本発明は、乗用車等の車両の車体前部構造に関し、特に衝突時のフロアトンネル変形による乗員脚部の傷害を軽減する車体前部構造に関する。
乗用車等の自動車の車室前方下部には、エンジンルームとの隔壁及び前席足元の床面を構成するトーボードが設けられる。また、トーボード及びフロアパネルの下部には、トランスミッション、プロペラシャフト、エキゾーストパイプ等を収容するフロアトンネルが形成される。
フロアトンネルは、車体の構造部材として衝突の際の衝突エネルギを吸収するとともに、衝突による変形時に乗員の足元スペースを確保することが要求される。

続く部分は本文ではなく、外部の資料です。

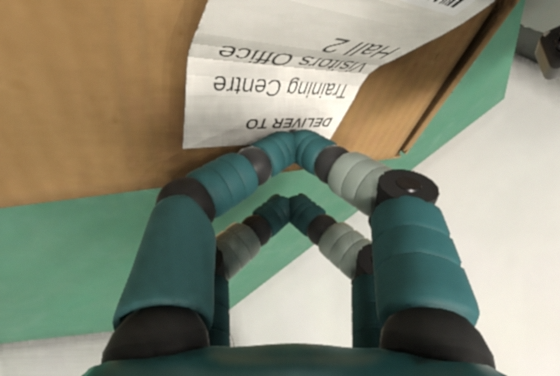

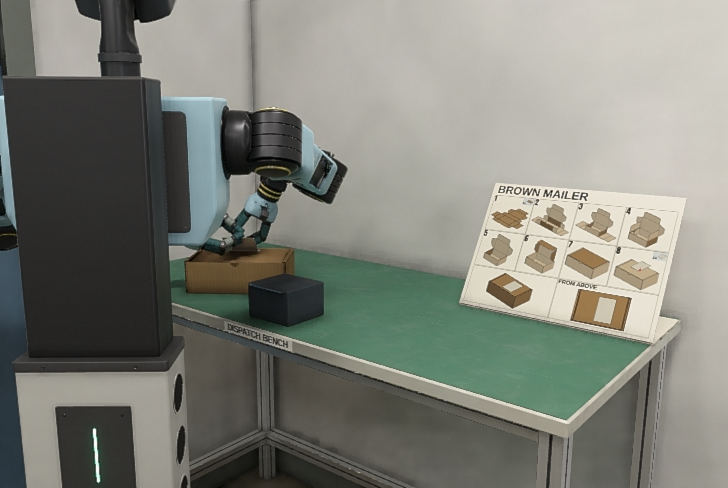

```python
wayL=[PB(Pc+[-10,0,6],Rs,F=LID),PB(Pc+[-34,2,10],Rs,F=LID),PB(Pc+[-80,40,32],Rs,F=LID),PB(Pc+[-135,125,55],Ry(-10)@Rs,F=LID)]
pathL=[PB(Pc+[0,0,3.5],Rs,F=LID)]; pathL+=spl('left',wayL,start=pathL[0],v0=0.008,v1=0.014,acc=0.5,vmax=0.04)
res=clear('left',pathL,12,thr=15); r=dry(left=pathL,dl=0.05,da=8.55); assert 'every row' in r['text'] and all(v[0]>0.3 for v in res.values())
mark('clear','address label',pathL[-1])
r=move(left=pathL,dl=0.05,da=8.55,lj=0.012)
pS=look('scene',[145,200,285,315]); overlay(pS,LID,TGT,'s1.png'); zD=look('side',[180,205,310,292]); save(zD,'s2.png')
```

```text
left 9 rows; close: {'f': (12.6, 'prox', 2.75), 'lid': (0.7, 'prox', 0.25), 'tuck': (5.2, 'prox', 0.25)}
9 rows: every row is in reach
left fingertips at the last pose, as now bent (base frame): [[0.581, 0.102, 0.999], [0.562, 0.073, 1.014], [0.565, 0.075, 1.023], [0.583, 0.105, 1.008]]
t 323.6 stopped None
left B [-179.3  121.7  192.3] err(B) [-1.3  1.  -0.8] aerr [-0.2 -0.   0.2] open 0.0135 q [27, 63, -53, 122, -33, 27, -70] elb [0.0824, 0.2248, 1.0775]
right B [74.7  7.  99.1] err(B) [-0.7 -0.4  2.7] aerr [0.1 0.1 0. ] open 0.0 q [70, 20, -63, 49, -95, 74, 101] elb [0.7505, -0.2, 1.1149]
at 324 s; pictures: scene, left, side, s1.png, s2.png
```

例えば、特許文献1には、フロアトンネルの所定箇所に複数の前後方向ビード及び周方向ビードを形成することによって、衝撃吸収能力と乗員足元スペースの確保を図ることが記載されている。
特開2007−106264号公報
フロアトンネルは、例えばフルラップ衝突時には前後方向に圧縮変形することによって衝撃エネルギを吸収する。しかし、このときフロアトンネルの側面部が折れ曲がって乗員の足元側に張り出すと、乗員の足元スペースが侵食され、特に左ハンドル車の場合にはアクセルペダルに載せられた右足がフロアトンネルの側面部によって叩かれる懸念がある。
本発明の課題は、衝突時のフロアトンネル変形による乗員足部の傷害を軽減する車体前部構造を提供することである。
本発明は、以下のような解決手段により、上述した課題を解決する。
請求項1の発明は、車室前方下部に設けられ前席乗員足元における床面部を構成し、車幅方向中央部における下端部に切欠部が形成されたトーボードと、前記床面部に対して上方へ張り出しかつ車両前後方向に延びて形成され、前端部が前記トーボードの前記切欠部に接続されたフロアトンネルとを備える車体前部構造であって、前記フロアトンネルは、前端部近傍における上面部と側面部上方との少なくとも一方に配置され周方向にほぼ沿って延びた第1のビードと、前記第1のビードよりも後方側の側面部において前記上面部から離間しかつ前記第1のビードよりも下方に配置され前後方向にほぼ沿って延びた第2のビードとを有することを特徴とする車体前部構造である。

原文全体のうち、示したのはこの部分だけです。